This preserves attributes (column) types. By contrast, the (smarter) code in fortify.igraph uses sapply, which erroneously converts all vertex/edge attributes to character if a single attribute is of that class, resulting in numeric attributes being converted to characters (and then to factors, unless stringsAsFactors has been set to FALSE: see #53):
Solution (1) would be to use purrr::map_dfc to get the sapply method to preserve column types, but that would end up being more complex than a for at the cost of additional dependencies (including dplyr, since purrr::map_dfc relies on it).
Solution (2), which is dumber but better in this context, is to use for loops in fortify.igraph, as in fortify.network.

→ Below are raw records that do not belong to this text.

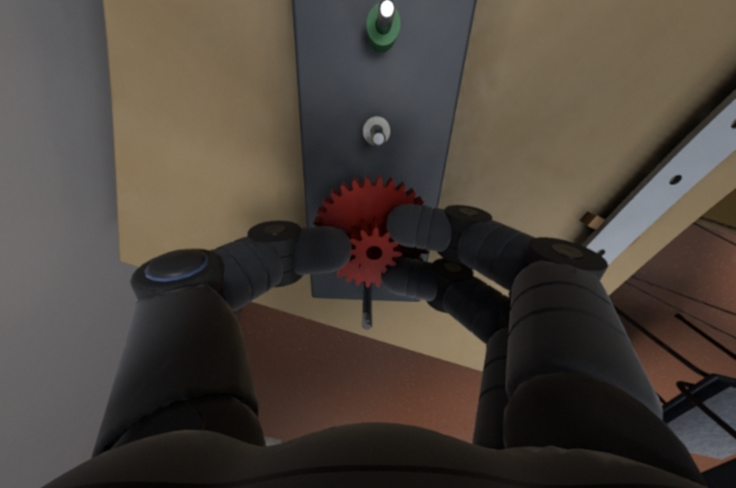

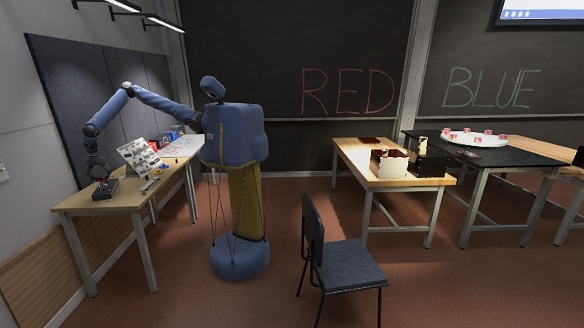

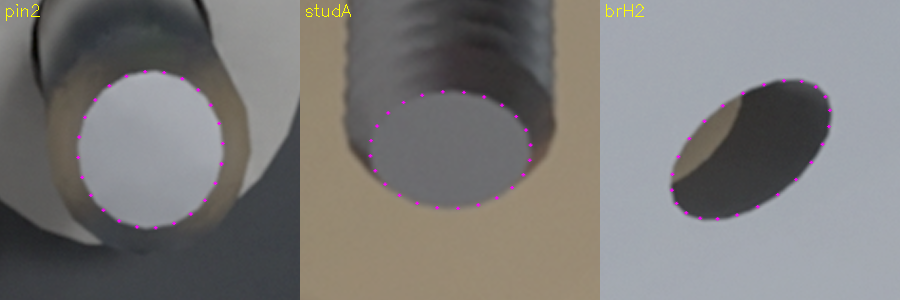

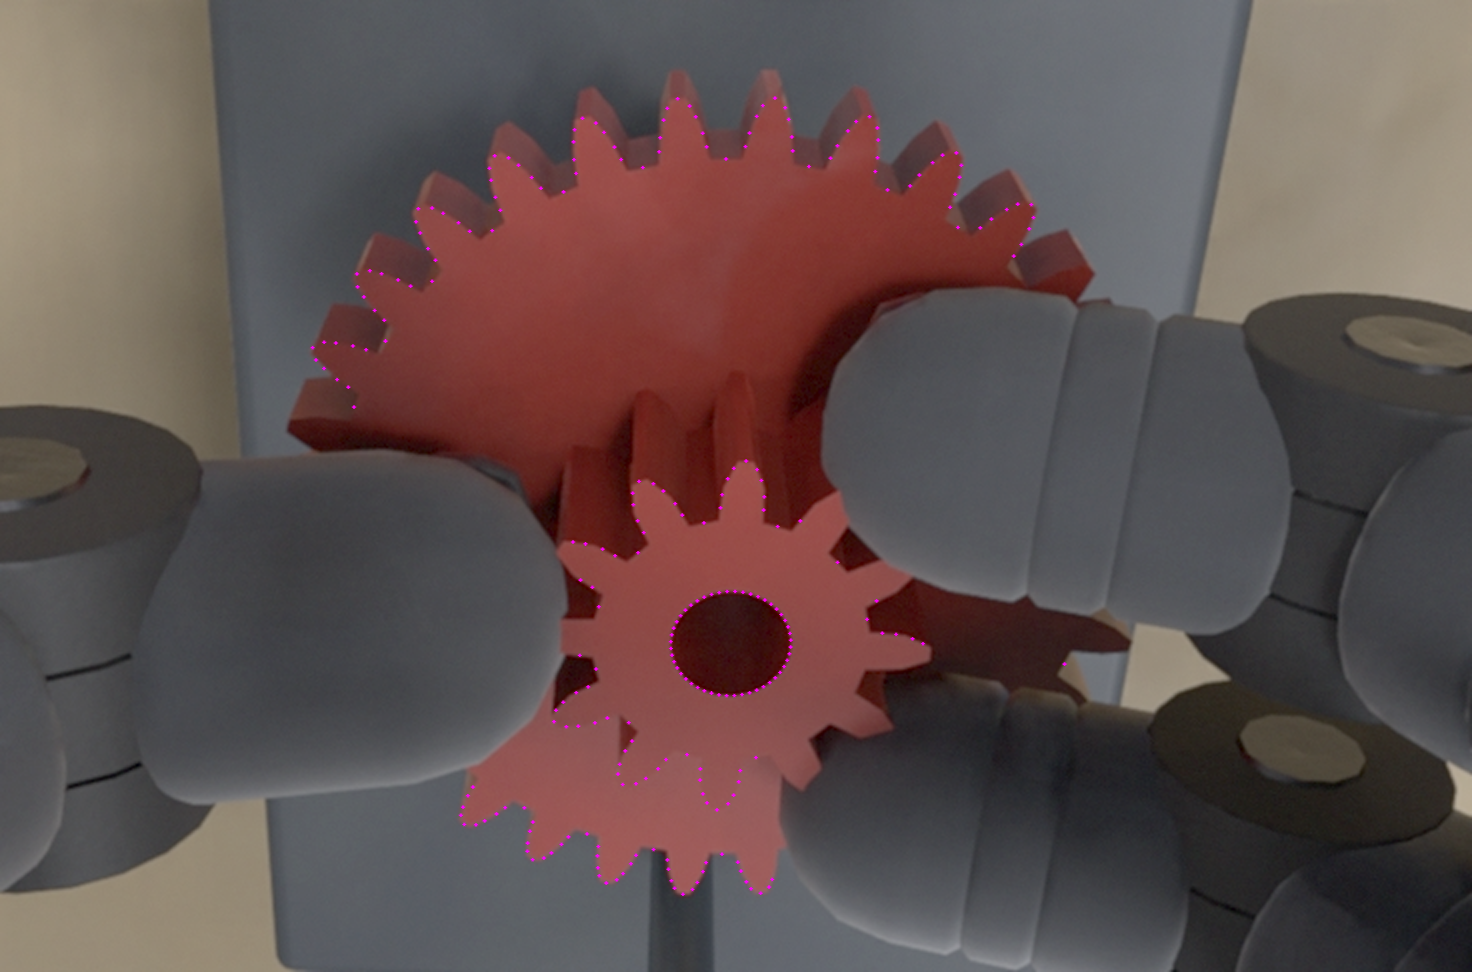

Solution (3), the best one in my view, is to use igraph::as_data_frame(x, what = "vertices") and igraph::as_data_frame(x, what = "edges") to import vertex and edge attributes, which is what I'll do, unless @jcfisher has a better fix.
library(ggnetwork)
#> Loading required package: ggplot2
library(network)
#> network: Classes for Relational Data
#> Version 1.15 created on 2019-04-01.
#> copyright (c) 2005, Carter T. Butts, University of California-Irvine
#> Mark S. Handcock, University of California -- Los Angeles
#> David R. Hunter, Penn State University
#> Martina Morris, University of Washington
#> Skye Bender-deMoll, University of Washington
#> For citation information, type citation("network").
#> Type help("network-package") to get started.
library(igraph)
#>
#> Attaching package: 'igraph'
#> The following objects are masked from 'package:network':
#>
#> %c%, %s%, add.edges, add.vertices, delete.edges,
#> delete.vertices, get.edge.attribute, get.edges,
#> get.vertex.attribute, is.bipartite, is.directed,
#> list.edge.attributes, list.vertex.attributes,
#> set.edge.attribute, set.vertex.attribute
#> The following objects are masked from 'package:stats':
#>
#> decompose, spectrum
#> The following object is masked from 'package:base':
#>
#> union
library(intergraph)
# network with numeric and character edges
data(emon, package = "network")
emon[[1]]
#> Network attributes:
#> vertices = 14
#> directed = TRUE
#> hyper = FALSE
#> loops = FALSE
#> multiple = FALSE
#> total edges= 83
#> missing edges= 0
#> non-missing edges= 83
#>
#> Vertex attribute names:
#> Command.Rank.Score Decision.Rank.Score Formalization Location Paid.Staff Sponsorship vertex.names Volunteer.Staff
#>
#> Edge attribute names:
#> Frequency
intergraph::asIgraph(emon[[1]])
#> IGRAPH 031e6f4 D--- 14 83 --
#> + attr: Command.Rank.Score (v/n), Decision.Rank.Score (v/n),
#> | Formalization (v/n), Location (v/c), na (v/l), Paid.Staff (v/n),
#> | Sponsorship (v/c), vertex.names (v/c), Volunteer.Staff (v/n),
#> | Frequency (e/n), na (e/l)
#> + edges from 031e6f4:
#> [1] 2->1 3->1 8->1 9->1 14->1 1->2 3->2 4->2 8->2 1->3 2->3
#> [12] 4->3 7->3 12->3 13->3 1->4 3->4 8->4 1->5 3->5 8->5 14->5
#> [23] 3->6 8->6 9->6 1->7 2->7 3->7 4->7 5->7 8->7 9->7 10->7
#> [34] 11->7 12->7 13->7 1->8 2->8 3->8 5->8 7->8 9->8 12->8 13->8
#> [45] 14->8 1->9 2->9 3->9 4->9 8->9 10->9 11->9 12->9 13->9
#> + ... omitted several edges
# all goes well with fortify.network, characters as factors (as per #53)
str(ggnetwork(emon[[1]]))
#> 'data.frame': 97 obs. of 15 variables:
#> $ x : num 0.134 0 0.628 0.111 0.561 ...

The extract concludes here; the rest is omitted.